Modeling Domain Independent Planning to Advance Application

This project is sponsored by National Science Foundation under grant # IIS-0138690. Any opinions, findings, and conclusions or recommendations expressed in this material are those of the author(s) and do not necessarily reflect the views of the National Science Foundation.

Project Description

Planning underlies any complex human endeavor -- from organizing a busy life to operating a large airline or testing large software systems. In each case, we need to track an enormous number of details, marshal resources and ensure that actions necessary to achieve our goals can be taken in a timely matter. However, automated planning has had little effect on how planning is actually accomplished.

Research on domain independent planning has made significant gains in recent years, as indicated by the emergence of several new techniques and considerable increases in the size of problems that can be solved. Unfortunately, those advances have not yet translated into many new applications or an understanding of what constitutes the best technique.

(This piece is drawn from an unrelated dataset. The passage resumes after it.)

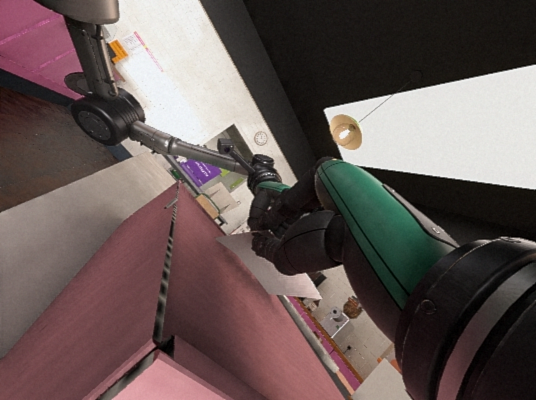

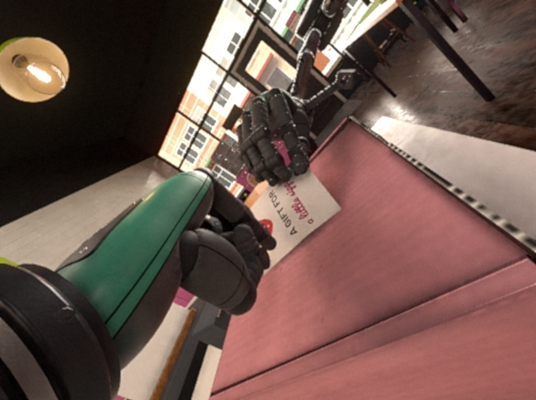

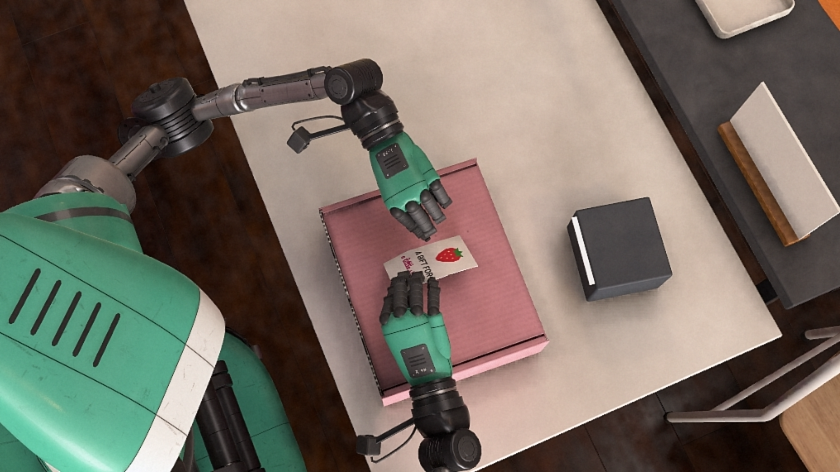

On the contrary, we have evidence from several large scale comparisons that suggests that not all planners will do well on a particular domain, we have little evidence of how planners perform on realistic problems, and we have little understanding of why and when particular planners and planner types work well.

The key question that we propose to study is: What planner works well when? We propose to construct a metaplanner that will allow us to test performance of existing and hybridized planners on a suite of domains, especially more realistic domains. Based on the results of our studies, we will develop predictive models of planner performance that translate problem and domain features to estimates of how much time would be needed by a given planner to solve the problem. The models, in turn, will be operationalized in the metaplanner.

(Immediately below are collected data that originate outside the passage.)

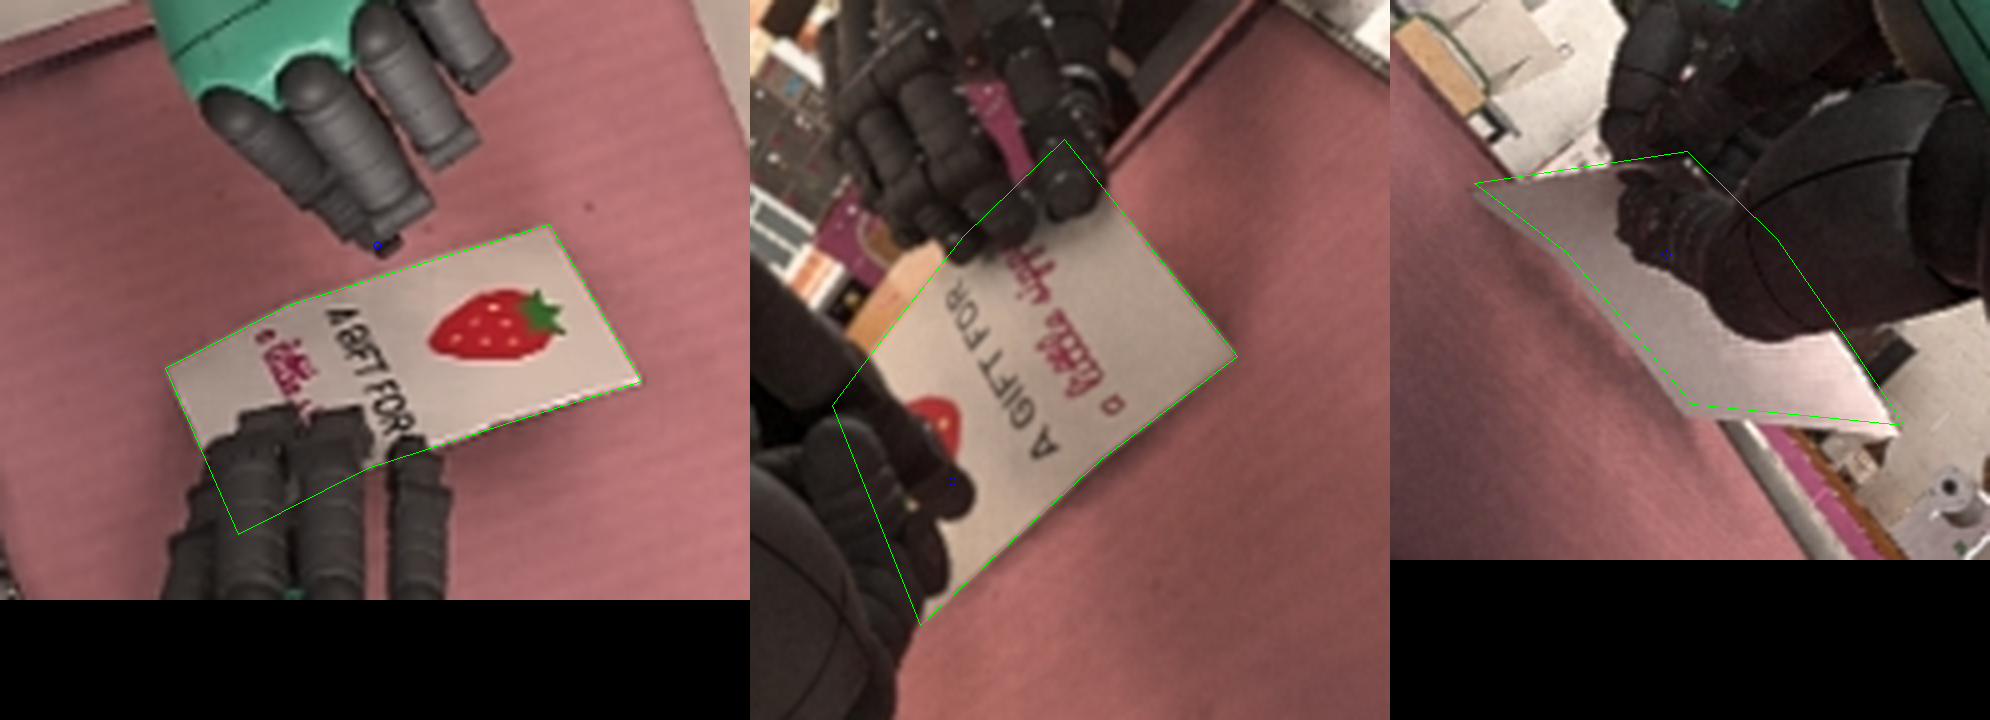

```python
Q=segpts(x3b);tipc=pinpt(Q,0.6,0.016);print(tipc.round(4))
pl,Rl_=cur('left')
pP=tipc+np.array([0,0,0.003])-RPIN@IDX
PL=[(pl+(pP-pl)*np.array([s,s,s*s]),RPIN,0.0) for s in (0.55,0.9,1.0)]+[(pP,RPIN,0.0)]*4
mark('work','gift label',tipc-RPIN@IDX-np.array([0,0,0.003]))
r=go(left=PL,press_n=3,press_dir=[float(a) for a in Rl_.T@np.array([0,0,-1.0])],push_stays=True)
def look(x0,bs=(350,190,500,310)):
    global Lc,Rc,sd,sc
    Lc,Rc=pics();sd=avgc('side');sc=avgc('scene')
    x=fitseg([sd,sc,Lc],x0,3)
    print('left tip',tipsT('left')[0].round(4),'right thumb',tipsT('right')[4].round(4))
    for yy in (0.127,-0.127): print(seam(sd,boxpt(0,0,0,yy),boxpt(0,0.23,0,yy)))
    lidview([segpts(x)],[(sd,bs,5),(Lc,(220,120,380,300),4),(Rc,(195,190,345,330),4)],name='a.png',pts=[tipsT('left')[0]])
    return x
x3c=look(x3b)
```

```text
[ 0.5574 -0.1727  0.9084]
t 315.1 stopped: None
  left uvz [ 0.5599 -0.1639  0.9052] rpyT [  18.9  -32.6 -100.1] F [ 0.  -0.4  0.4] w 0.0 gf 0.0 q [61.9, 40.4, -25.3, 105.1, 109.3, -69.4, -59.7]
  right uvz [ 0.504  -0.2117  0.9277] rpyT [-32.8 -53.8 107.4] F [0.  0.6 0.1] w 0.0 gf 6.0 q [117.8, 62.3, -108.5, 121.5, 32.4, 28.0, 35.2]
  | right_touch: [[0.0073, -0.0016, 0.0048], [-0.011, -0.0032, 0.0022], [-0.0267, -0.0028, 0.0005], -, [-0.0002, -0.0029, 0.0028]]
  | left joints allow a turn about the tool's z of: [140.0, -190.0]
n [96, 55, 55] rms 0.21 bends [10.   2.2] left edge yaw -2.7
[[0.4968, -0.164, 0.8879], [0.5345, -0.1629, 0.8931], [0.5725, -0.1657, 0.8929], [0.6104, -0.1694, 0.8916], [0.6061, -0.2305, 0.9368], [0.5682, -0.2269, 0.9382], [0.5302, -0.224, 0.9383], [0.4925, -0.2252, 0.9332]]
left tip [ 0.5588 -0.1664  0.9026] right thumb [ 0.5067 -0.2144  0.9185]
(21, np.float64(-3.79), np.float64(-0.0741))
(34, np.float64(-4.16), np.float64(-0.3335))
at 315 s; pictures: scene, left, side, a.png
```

This research will extend some previous work in applying planning to automated software test generation. In that project, we were unable to find a single planner that could manage the scale of the application; consequently, we constructed a prototype metaplanner to schedule the efforts of six planners. While quite limited in the number of planners and the types of information it used to select from them, the metaplanner still showed promise for solving a broader set of problems in less than average time.

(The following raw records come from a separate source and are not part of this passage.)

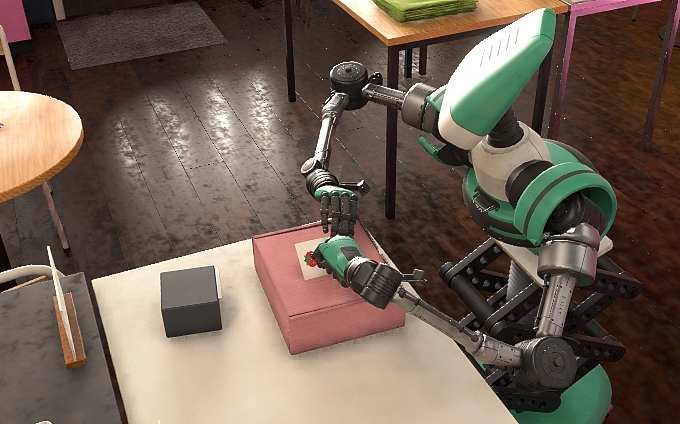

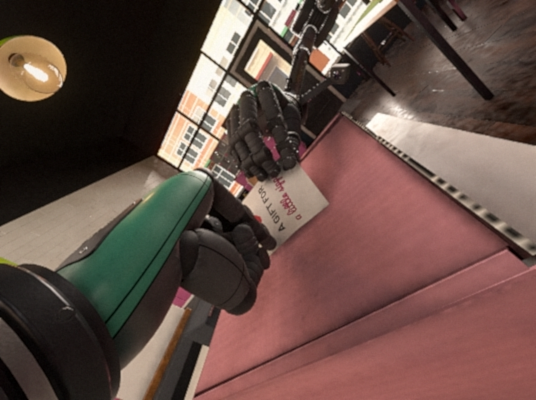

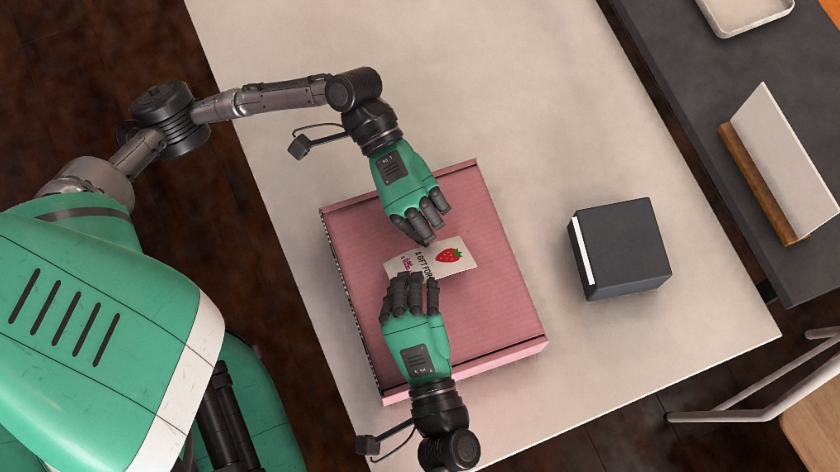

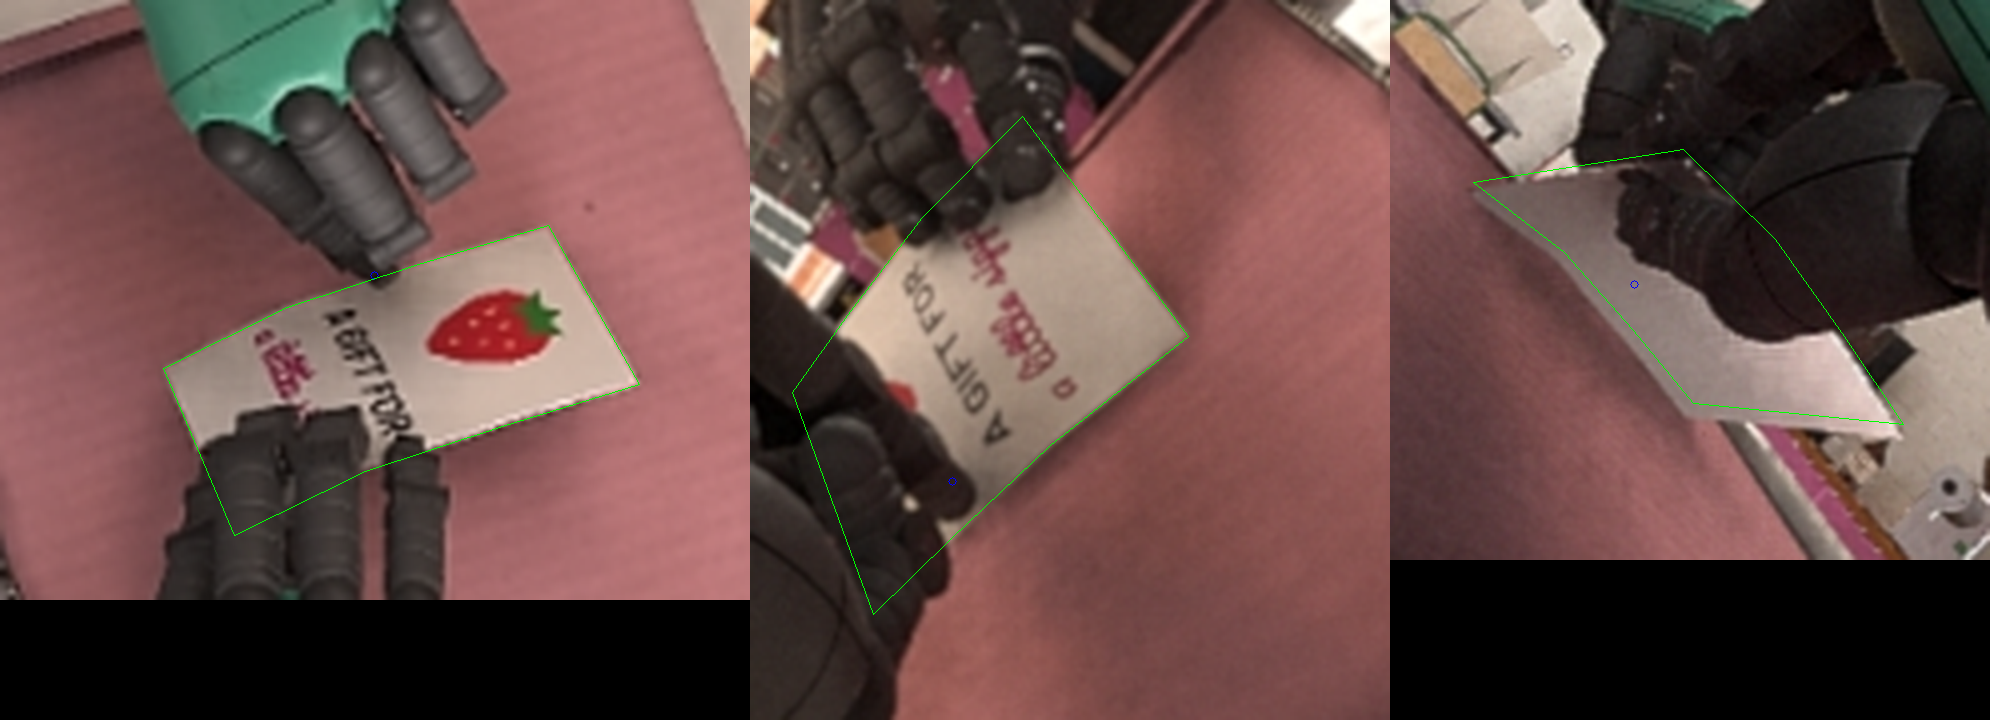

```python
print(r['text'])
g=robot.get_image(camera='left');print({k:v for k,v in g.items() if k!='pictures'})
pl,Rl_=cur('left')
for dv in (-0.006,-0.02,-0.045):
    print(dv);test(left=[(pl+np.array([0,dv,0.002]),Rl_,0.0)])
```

We propose to assist the transition to applications through three contributions. First, with the help of colleagues, we will collect and develop applications and realistic domains to augment the current benchmark set. Second, we will model the performance of state of the art planners, some new simplified, heuristic planners and some component combinations of planners on these new problems. The models will highlight the strengths and weaknesses of the planners and point out needed directions for research. Third, we will significantly enhance our metaplanner, which is directed by the models to select a planner to solve a particular domain/problem.  

People

We are part of the Artificial Intelligence Group in the Computer Science Department of Colorado State University.